Question

Represent the plane curve by a vectorvalued function. (There are many correct answers.) $$ \frac{x^{2}}{16}+\frac{y^{2}}{9}=1 $$

Short answer

The vector-valued function that represents the given plane curve is: \(\vec{r}(t) = <4cos(t), 3sin(t)>\). Note that t here is the parameter which will range between 0 and 2Pi for a complete traverse around the ellipse.

Step-by-step solution

Identify the Type of Curve

The equation given is for an ellipse. An ellipse is a curve that is the locus of all points in the plane the sum of whose distances from two fixed points (called the foci) is a constant. The given ellipse equation is of the standard form \(\frac{x^{2}}{a^{2}} + \frac{y^{2}}{b^{2}} = 1\), where a and b are the lengths of the semi-major and semi-minor axes respectively.

Establish parametric equations for x and y

By using the identity \(\sin^2(t) + \cos^2(t) = 1\), parametric equations can be derived for an ellipse equation. That is, let \(x = a\cos(t)\) and \(y = b\sin(t)\), where t is the parameter.

Substitute for a and b

We know from the given equation that the semi-major axis length a is 4, and the semi-minor b is 3, substituting these values, we get: \(x = 4\cos(t)\) and \(y = 3\sin(t)\).

Convert into Vector Form

The final step is to convert these parametric equation representations into vector form. In 2-dimensional space, the vector is a 2-component vector as \(\vec{r}(t) = \), substituting x(t) and y(t) values, we get: \(\vec{r}(t) = <4cos(t), 3sin(t)>\)

Key concepts

Ellipse Equation

An ellipse is a geometric shape that looks like a stretched circle. It can be thought of as the path traced by a point moving in such a way that the sum of its distances from two fixed points, called foci, is constant. Imagine taking a loop of string, pinning it at two points on a sheet of paper and stretching it with a pencil to draw a curve; that curve is an ellipse.
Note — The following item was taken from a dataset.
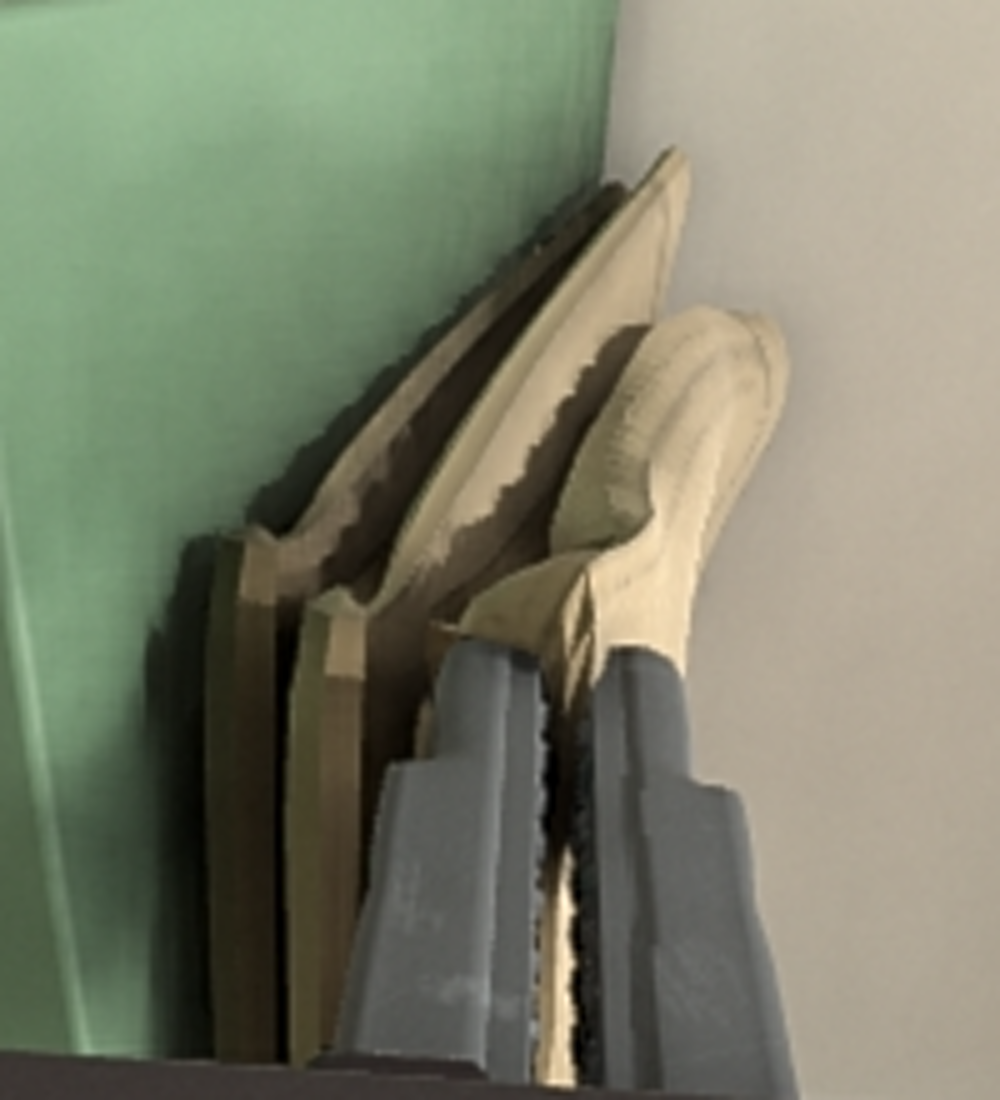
When we want to describe an ellipse mathematically in the Cartesian plane, we use the ellipse equation, which has the standard form \( \frac{x^{2}}{a^{2}} + \frac{y^{2}}{b^{2}} = 1 \). Here, \( a \) and \( b \) represent the lengths of the semi-major axis and the semi-minor axis respectively. The semi-major axis is the longest radius of the ellipse, and the semi-minor axis is the shortest. When you come across an ellipse equation, identifying \( a \) and \( b \) is crucial because they determine the shape and size of the ellipse.

Parametric Equations

Parametric equations are a way of describing a mathematical object using a parameter, which is especially useful for defining curves, such as the ellipse in our exercise. Instead of expressing a relationship directly between \( x \) and \( y \), we introduce a third variable, usually \( t \), as the parameter that represents another dimension, such as time.

By expressing \( x \) and \( y \) in terms of \( t \), we create a pair of equations known as parametric equations. For the ellipse with equation \( \frac{x^{2}}{a^{2}} + \frac{y^{2}}{b^{2}} = 1 \), we can use \( x = a\cos(t) \) and \( y = b\sin(t) \) as the parametric equations. These equations leverage the property that \( \cos^{2}(t) + \sin^{2}(t) = 1 \) for all values of \( t \), making them particularly elegant for describing ellipses and other trigonometric curves.

Vector Representation of Curves

Vector representation is an alternate form to describe curves in mathematics and physics, providing a dimension-agnostic notation that works for planes and higher-dimensional spaces. Think of it as giving directions for moving along the curve in a coordinate space.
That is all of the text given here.